By Duy Thai: www.geocities.com/d.

thai 1997 Pharmacology Semester 1 page 1 of 6

ENZYMES AS SITES OF DRUG ACTION I

Targets of drug action

• Drugs which are developed can act on 4 types of proteins:
• Surface receptors
• Ion channels
• Transporters/carriers
• Enzymes
• The reasons why proteins (and I will refer specifically to enzymes here) make good targets is because:
• They have high structural specificity
• Tissue specific expression
• Species differences in enzyme properties.
• Although the enzyme may have the same name and same function, there are slight chemical
differences between species which is exploited by species specific drugs.
• Enzymes act as catalysts for reactions
• Some enzymes work in cascade reactions.
• We must target the rate limiting enzyme because this enzyme limits the rate of all the other
enzymes in the reaction cascade.
• Isoforms
• Most enzymes have more than one isoform.
• The development of drugs which target specific isoforms can help in:
• Improving tissue selectivity
• Reducing side effects.

Mechanisms by which drugs interact with an enzyme

• Competitive inhibitors
• Bind to the same binding site as the substrate.
• Binding is surmountable
• Non-competitive inhibitors
• Does not bind to the same binding site as the substrate.
• Pseudo-irreversible inhibitors
• Have high affinity to an enzyme and a slow off rate.
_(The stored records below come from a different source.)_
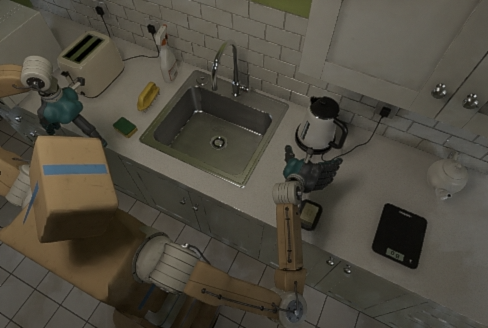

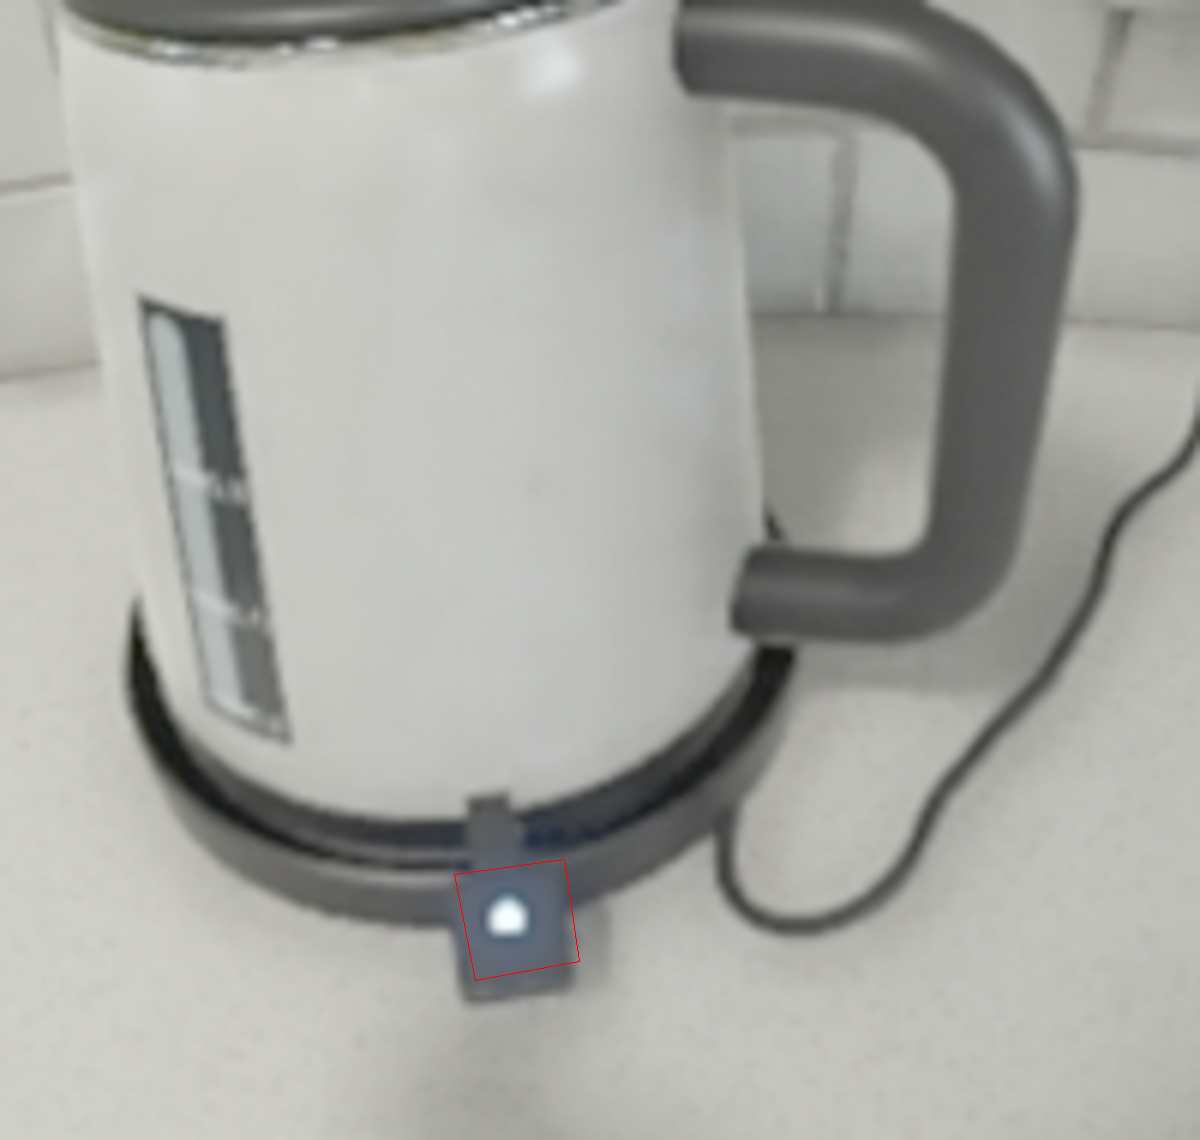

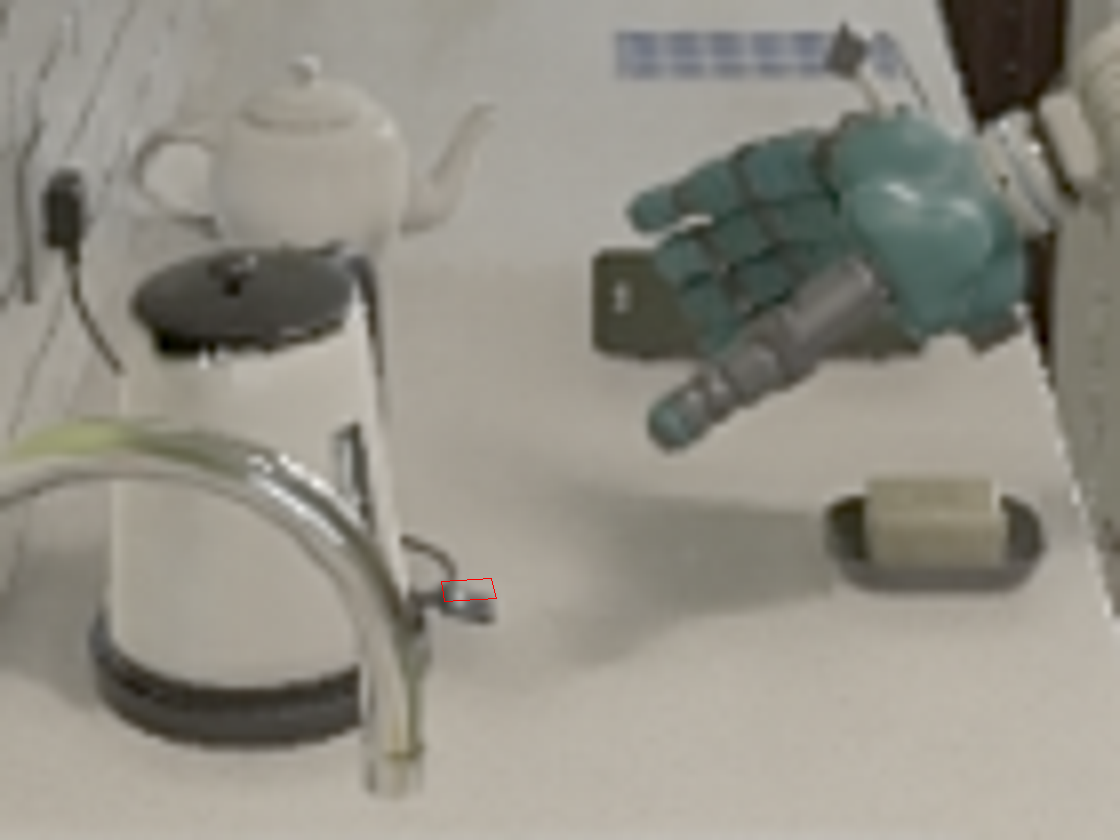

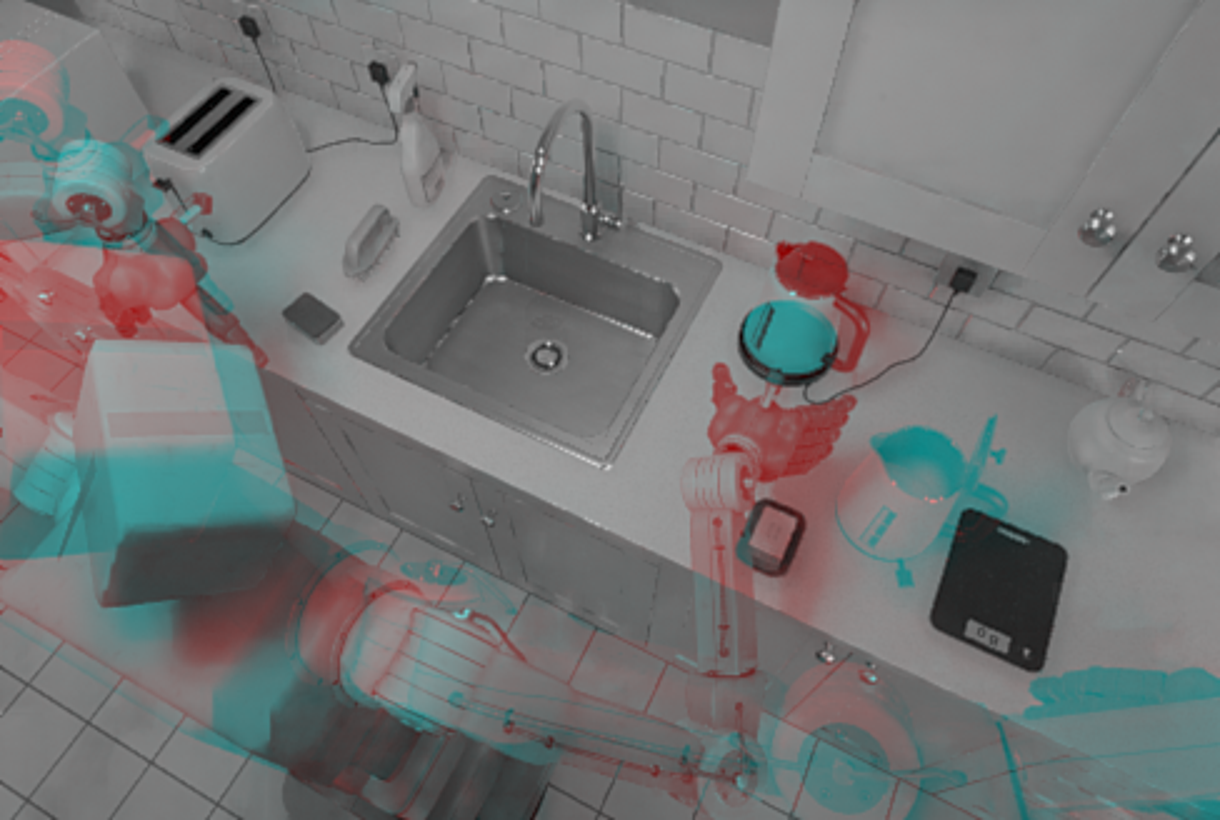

The binding is non-covalent but because the affinity is
so strong, they can be considered irreversible.
• Irreversible inhibitors
• Bind to the enzyme with strong covalent bonds
• Allosteric activation
• Does not participate in a reaction.
• Binds to the enzyme and increases its catalytic ability.
• Binds to a site different from the substrate binding site.
• Substrates and false substrates
• Drugs can act as substrates, substituting for endogenous substrates with biological activity.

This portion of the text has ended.